Jesuit Outreach, Segundo Barrio
- Established: 1892; 134 years ago
- Type: Sacred Heart Church outreach
- Purpose: Outreach to Hispanics
- Headquarters: Sacred Heart Church
- Location(s): El Segundo Barrio El Paso, Texas, USA;
- Region served: El Paso & Juarez
- Official language: Spanish & English
- Parent organization: Jesuits Central & Southern
- Affiliations: Jesuit, Catholic
- Endowment: $1,500,000 (for education)
- Website: SHsocial

= Jesuit Outreach, Segundo Barrio =

Christian organization

Jesuit Outreach, Segundo Barrio began with the founding of Sacred Heart parish in 1892. It has provided numerous programs initiated by Jesuits to respond to the human needs of Hispanics in the border area of El Paso, Texas, and Juarez, Mexico.

==History==

===Beginnings===
In the 1870s Jesuits from Naples, Italy, came to the El Paso area and established a string of more than 30 parishes, laying the foundation for the diocese of El Paso. Jesuit Anthony J. Schuler was consecrated the first Bishop in 1915. In 1892 these Jesuits had founded Sacred Heart parish in El Paso to respond to the needs of the people up and down the Rio Grande Valley and on both sides of the border. An introduction to the people who characterize El Segundo Barrio was carried on PBS in 2010. El Segundo has been described as one of Texas' most famous barrios.

===Modern Era===
One Jesuit whose outreach to the neighborhood is remembered is Harold Rahm, a pastoral associate at Sacred Heart Parish from 1952 to 1964. In 1952 he formed Guadalupano Club and the following year obtained and outfitted Our Lady's Youth Center for sports and other activities. He also opened Camp Juan Diego for a get-away. All these redirected the energies of gang members and at-risk youth in the area. He also founded an employment office, a thrift store, a credit union, and homes for young people. The La Fe Family Health Center, was originally named Father Rahm Clinic in honor of his work.

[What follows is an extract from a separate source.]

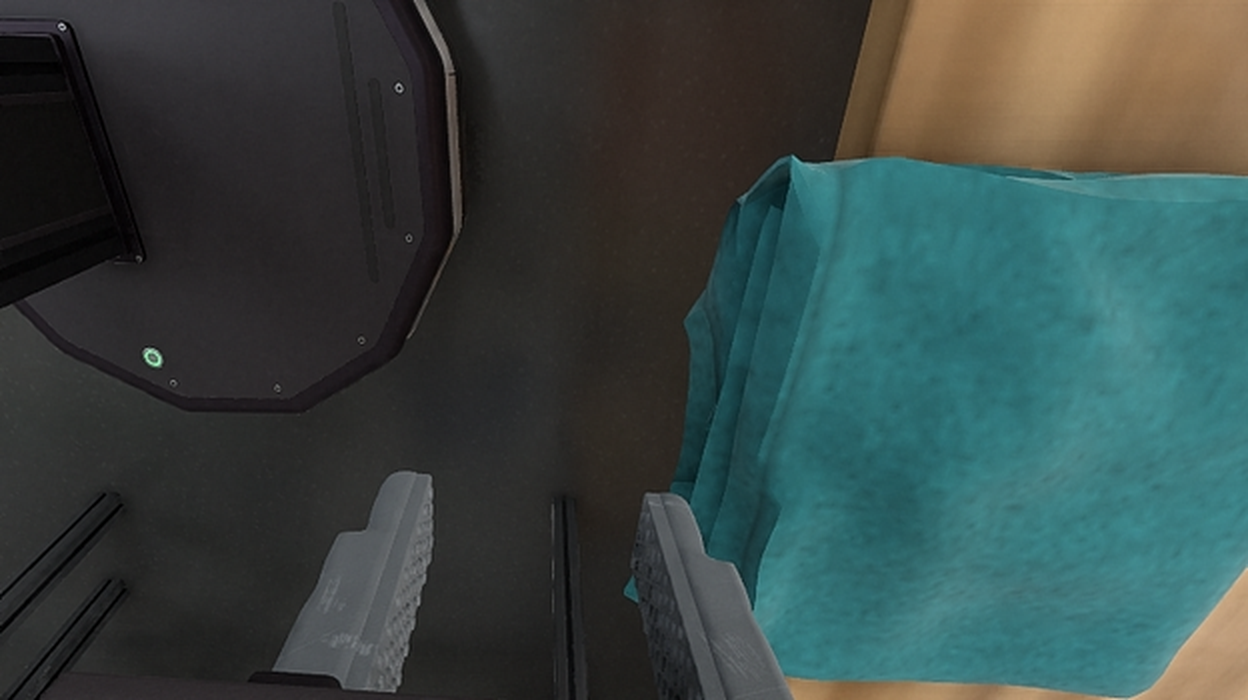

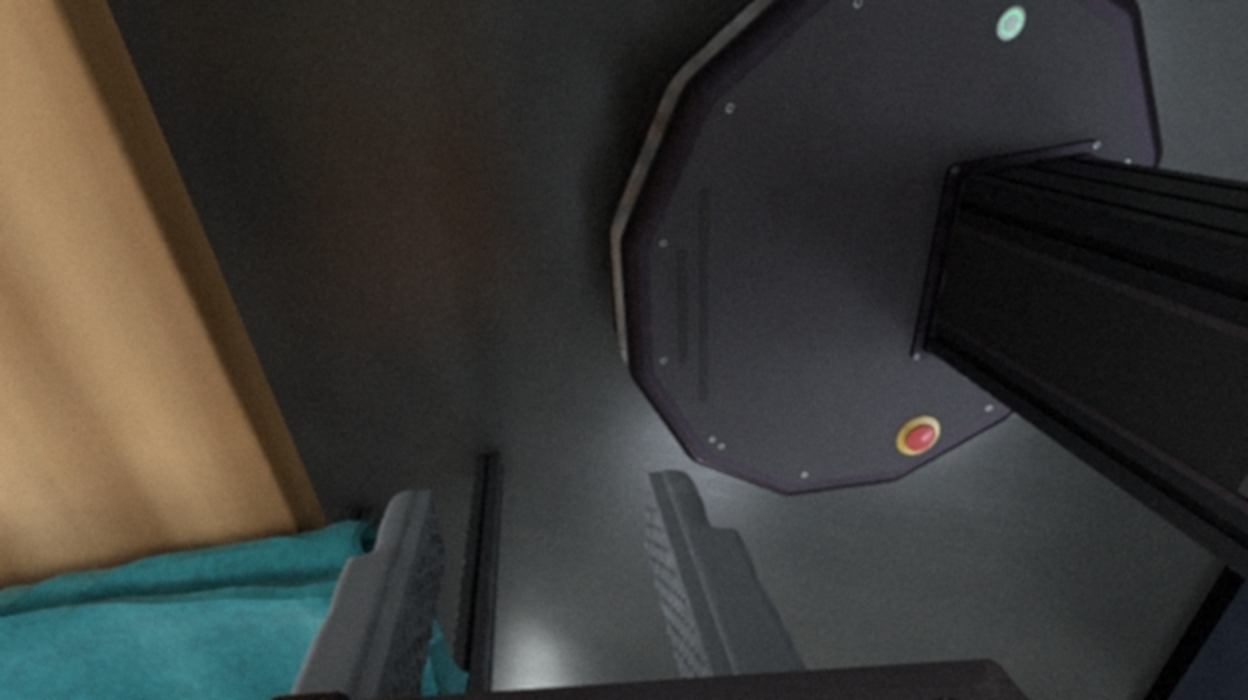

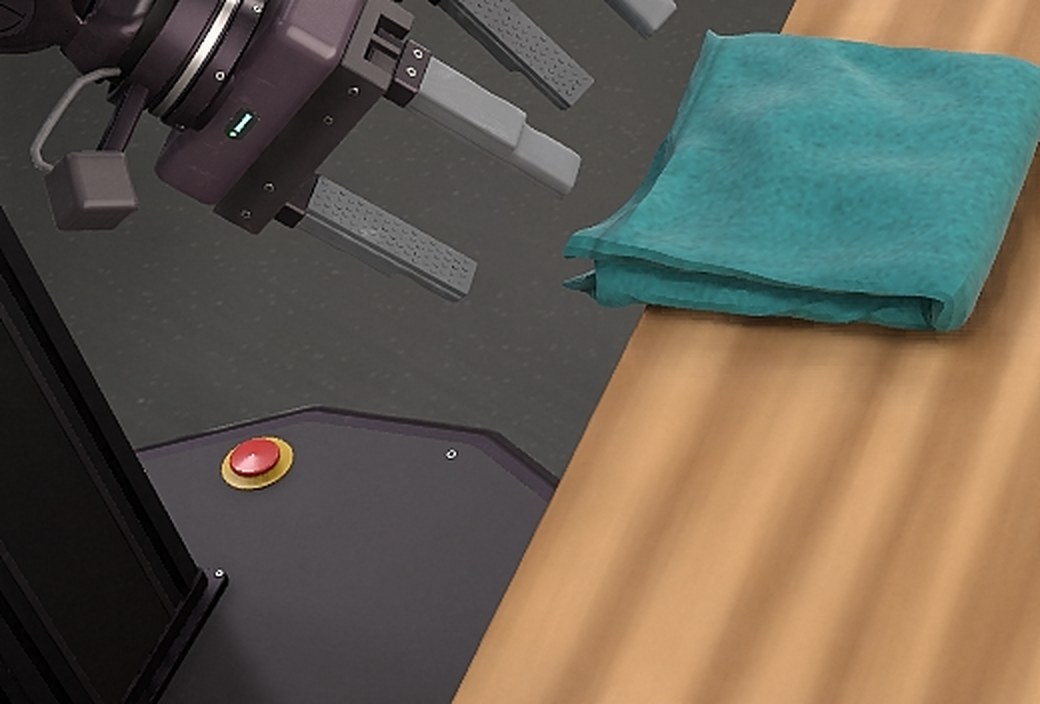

Rahm used his bicycle to deliver breakfast to the elderly, and found that with a bicycle he could get closer to where the youth hang out. In El Paso he began his lifelong work of addressing drug addiction, before his religious superiors sent him to Brazil.

In 2015, at 96, Rahm came back from Brazil to receive the first ever "Segundo Barrio Person of the Year" award.

Richard Thomas, who took over from Rahm, remained in the job from 1964 until his death in 2006. He continued the work with the students at Public High School Bowie.

In 1996 Rafael Garcia expanded the educational offerings of the parish under the name Pastoral Social Center, providing 46 semester hours of multi-leveled educational opportunities a week for over 250 adults. Courses include Adult Basic Education (ABE), high school equivalency (GED) in both English and Spanish, and English as a second language (ESL), along with computer literacy and professional courses.

===Twenty-first century===
The Pastoral Social Center, with Ron Gonzales at the helm, continues its outreach, along with other programs.

Wall art is popular in El Paso, and the front of the center has "one of the most famous murals in all of Texas," telling the story of El Paso, including Rahm on his bicycle. This "Sacred Heart Mural" is also described as one of the "5 Best Street Art Locations in El Segundo Barrio", an area of "astounding street art".